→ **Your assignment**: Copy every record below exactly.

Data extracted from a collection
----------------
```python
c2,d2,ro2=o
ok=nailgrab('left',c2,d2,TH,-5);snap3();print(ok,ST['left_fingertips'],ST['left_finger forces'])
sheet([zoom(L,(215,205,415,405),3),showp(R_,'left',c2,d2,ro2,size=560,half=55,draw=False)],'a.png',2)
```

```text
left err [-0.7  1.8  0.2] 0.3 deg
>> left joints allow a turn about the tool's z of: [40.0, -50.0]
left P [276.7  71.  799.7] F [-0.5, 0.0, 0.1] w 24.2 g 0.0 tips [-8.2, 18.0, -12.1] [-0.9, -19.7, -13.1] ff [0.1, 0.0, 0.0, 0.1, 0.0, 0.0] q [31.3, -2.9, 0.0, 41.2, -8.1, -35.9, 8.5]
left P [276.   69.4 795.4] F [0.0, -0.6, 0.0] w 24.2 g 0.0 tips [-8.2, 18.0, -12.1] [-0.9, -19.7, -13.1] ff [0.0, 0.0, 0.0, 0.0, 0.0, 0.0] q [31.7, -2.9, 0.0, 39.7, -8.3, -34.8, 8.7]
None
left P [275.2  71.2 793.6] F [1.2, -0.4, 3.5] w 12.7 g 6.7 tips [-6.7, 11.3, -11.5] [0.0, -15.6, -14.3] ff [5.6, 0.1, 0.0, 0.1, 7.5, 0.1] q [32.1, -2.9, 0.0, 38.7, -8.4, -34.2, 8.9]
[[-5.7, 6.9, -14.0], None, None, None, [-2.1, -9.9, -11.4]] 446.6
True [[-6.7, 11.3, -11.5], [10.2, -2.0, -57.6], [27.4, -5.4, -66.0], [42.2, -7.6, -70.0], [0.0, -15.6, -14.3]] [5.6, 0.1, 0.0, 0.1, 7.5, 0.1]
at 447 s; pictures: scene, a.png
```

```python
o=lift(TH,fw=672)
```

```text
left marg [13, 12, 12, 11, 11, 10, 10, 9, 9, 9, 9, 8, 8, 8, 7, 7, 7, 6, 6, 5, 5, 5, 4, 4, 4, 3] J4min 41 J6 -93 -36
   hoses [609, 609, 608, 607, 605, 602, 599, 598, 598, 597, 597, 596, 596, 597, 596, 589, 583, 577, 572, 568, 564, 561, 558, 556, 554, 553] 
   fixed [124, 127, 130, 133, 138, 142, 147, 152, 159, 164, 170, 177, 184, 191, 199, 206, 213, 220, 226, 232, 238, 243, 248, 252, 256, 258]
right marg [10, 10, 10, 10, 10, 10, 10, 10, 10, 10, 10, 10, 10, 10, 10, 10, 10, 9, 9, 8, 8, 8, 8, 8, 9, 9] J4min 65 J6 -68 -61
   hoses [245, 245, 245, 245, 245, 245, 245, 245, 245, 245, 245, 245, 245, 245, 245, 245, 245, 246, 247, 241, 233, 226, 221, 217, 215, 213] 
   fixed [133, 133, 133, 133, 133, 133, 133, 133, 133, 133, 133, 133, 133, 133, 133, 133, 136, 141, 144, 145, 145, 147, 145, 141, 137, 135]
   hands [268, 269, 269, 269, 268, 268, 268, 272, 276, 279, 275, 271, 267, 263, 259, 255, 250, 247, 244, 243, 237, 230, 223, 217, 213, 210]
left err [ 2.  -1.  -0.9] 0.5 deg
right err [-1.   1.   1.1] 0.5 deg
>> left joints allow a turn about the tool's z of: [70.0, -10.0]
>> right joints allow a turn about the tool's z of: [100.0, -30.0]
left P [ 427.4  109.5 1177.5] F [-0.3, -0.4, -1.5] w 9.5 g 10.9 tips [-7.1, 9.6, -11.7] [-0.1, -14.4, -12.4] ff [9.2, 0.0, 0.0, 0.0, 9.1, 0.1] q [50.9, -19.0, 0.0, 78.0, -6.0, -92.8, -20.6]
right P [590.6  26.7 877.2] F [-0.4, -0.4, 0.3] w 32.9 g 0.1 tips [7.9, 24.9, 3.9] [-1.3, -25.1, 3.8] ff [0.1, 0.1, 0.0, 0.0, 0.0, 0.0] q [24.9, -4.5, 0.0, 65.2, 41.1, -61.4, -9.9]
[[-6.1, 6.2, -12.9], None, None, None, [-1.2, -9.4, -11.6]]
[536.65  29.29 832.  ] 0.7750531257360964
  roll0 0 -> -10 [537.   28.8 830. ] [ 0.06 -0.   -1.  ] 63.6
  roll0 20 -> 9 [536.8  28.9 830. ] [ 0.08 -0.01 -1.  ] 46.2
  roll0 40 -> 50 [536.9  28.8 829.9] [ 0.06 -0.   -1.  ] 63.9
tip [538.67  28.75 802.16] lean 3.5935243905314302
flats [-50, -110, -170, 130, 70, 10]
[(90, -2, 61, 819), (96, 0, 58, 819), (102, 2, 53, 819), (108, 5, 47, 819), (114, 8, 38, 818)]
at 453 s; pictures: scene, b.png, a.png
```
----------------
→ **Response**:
```python
c2,d2,ro2=o
ok=nailgrab('left',c2,d2,TH,-5);snap3();print(ok,ST['left_fingertips'],ST['left_finger forces'])
sheet([zoom(L,(215,205,415,405),3),showp(R_,'left',c2,d2,ro2,size=560,half=55,draw=False)],'a.png',2)
```

```text
left err [-0.7  1.8  0.2] 0.3 deg
>> left joints allow a turn about the tool's z of: [40.0, -50.0]
left P [276.7  71.  799.7] F [-0.5, 0.0, 0.1] w 24.2 g 0.0 tips [-8.2, 18.0, -12.1] [-0.9, -19.7, -13.1] ff [0.1, 0.0, 0.0, 0.1, 0.0, 0.0] q [31.3, -2.9, 0.0, 41.2, -8.1, -35.9, 8.5]
left P [276.   69.4 795.4] F [0.0, -0.6, 0.0] w 24.2 g 0.0 tips [-8.2, 18.0, -12.1] [-0.9, -19.7, -13.1] ff [0.0, 0.0, 0.0, 0.0, 0.0, 0.0] q [31.7, -2.9, 0.0, 39.7, -8.3, -34.8, 8.7]
None
left P [275.2  71.2 793.6] F [1.2, -0.4, 3.5] w 12.7 g 6.7 tips [-6.7, 11.3, -11.5] [0.0, -15.6, -14.3] ff [5.6, 0.1, 0.0, 0.1, 7.5, 0.1] q [32.1, -2.9, 0.0, 38.7, -8.4, -34.2, 8.9]
[[-5.7, 6.9, -14.0], None, None, None, [-2.1, -9.9, -11.4]] 446.6
True [[-6.7, 11.3, -11.5], [10.2, -2.0, -57.6], [27.4, -5.4, -66.0], [42.2, -7.6, -70.0], [0.0, -15.6, -14.3]] [5.6, 0.1, 0.0, 0.1, 7.5, 0.1]
at 447 s; pictures: scene, a.png
```

```python
o=lift(TH,fw=672)
```

```text
left marg [13, 12, 12, 11, 11, 10, 10, 9, 9, 9, 9, 8, 8, 8, 7, 7, 7, 6, 6, 5, 5, 5, 4, 4, 4, 3] J4min 41 J6 -93 -36
   hoses [609, 609, 608, 607, 605, 602, 599, 598, 598, 597, 597, 596, 596, 597, 596, 589, 583, 577, 572, 568, 564, 561, 558, 556, 554, 553] 
   fixed [124, 127, 130, 133, 138, 142, 147, 152, 159, 164, 170, 177, 184, 191, 199, 206, 213, 220, 226, 232, 238, 243, 248, 252, 256, 258]
right marg [10, 10, 10, 10, 10, 10, 10, 10, 10, 10, 10, 10, 10, 10, 10, 10, 10, 9, 9, 8, 8, 8, 8, 8, 9, 9] J4min 65 J6 -68 -61
   hoses [245, 245, 245, 245, 245, 245, 245, 245, 245, 245, 245, 245, 245, 245, 245, 245, 245, 246, 247, 241, 233, 226, 221, 217, 215, 213] 
   fixed [133, 133, 133, 133, 133, 133, 133, 133, 133, 133, 133, 133, 133, 133, 133, 133, 136, 141, 144, 145, 145, 147, 145, 141, 137, 135]
   hands [268, 269, 269, 269, 268, 268, 268, 272, 276, 279, 275, 271, 267, 263, 259, 255, 250, 247, 244, 243, 237, 230, 223, 217, 213, 210]
left err [ 2.  -1.  -0.9] 0.5 deg
right err [-1.   1.   1.1] 0.5 deg
>> left joints allow a turn about the tool's z of: [70.0, -10.0]
>> right joints allow a turn about the tool's z of: [100.0, -30.0]
left P [ 427.4  109.5 1177.5] F [-0.3, -0.4, -1.5] w 9.5 g 10.9 tips [-7.1, 9.6, -11.7] [-0.1, -14.4, -12.4] ff [9.2, 0.0, 0.0, 0.0, 9.1, 0.1] q [50.9, -19.0, 0.0, 78.0, -6.0, -92.8, -20.6]
right P [590.6  26.7 877.2] F [-0.4, -0.4, 0.3] w 32.9 g 0.1 tips [7.9, 24.9, 3.9] [-1.3, -25.1, 3.8] ff [0.1, 0.1, 0.0, 0.0, 0.0, 0.0] q [24.9, -4.5, 0.0, 65.2, 41.1, -61.4, -9.9]
[[-6.1, 6.2, -12.9], None, None, None, [-1.2, -9.4, -11.6]]
[536.65  29.29 832.  ] 0.7750531257360964
  roll0 0 -> -10 [537.   28.8 830. ] [ 0.06 -0.   -1.  ] 63.6
  roll0 20 -> 9 [536.8  28.9 830. ] [ 0.08 -0.01 -1.  ] 46.2
  roll0 40 -> 50 [536.9  28.8 829.9] [ 0.06 -0.   -1.  ] 63.9
tip [538.67  28.75 802.16] lean 3.5935243905314302
flats [-50, -110, -170, 130, 70, 10]
[(90, -2, 61, 819), (96, 0, 58, 819), (102, 2, 53, 819), (108, 5, 47, 819), (114, 8, 38, 818)]
at 453 s; pictures: scene, b.png, a.png
```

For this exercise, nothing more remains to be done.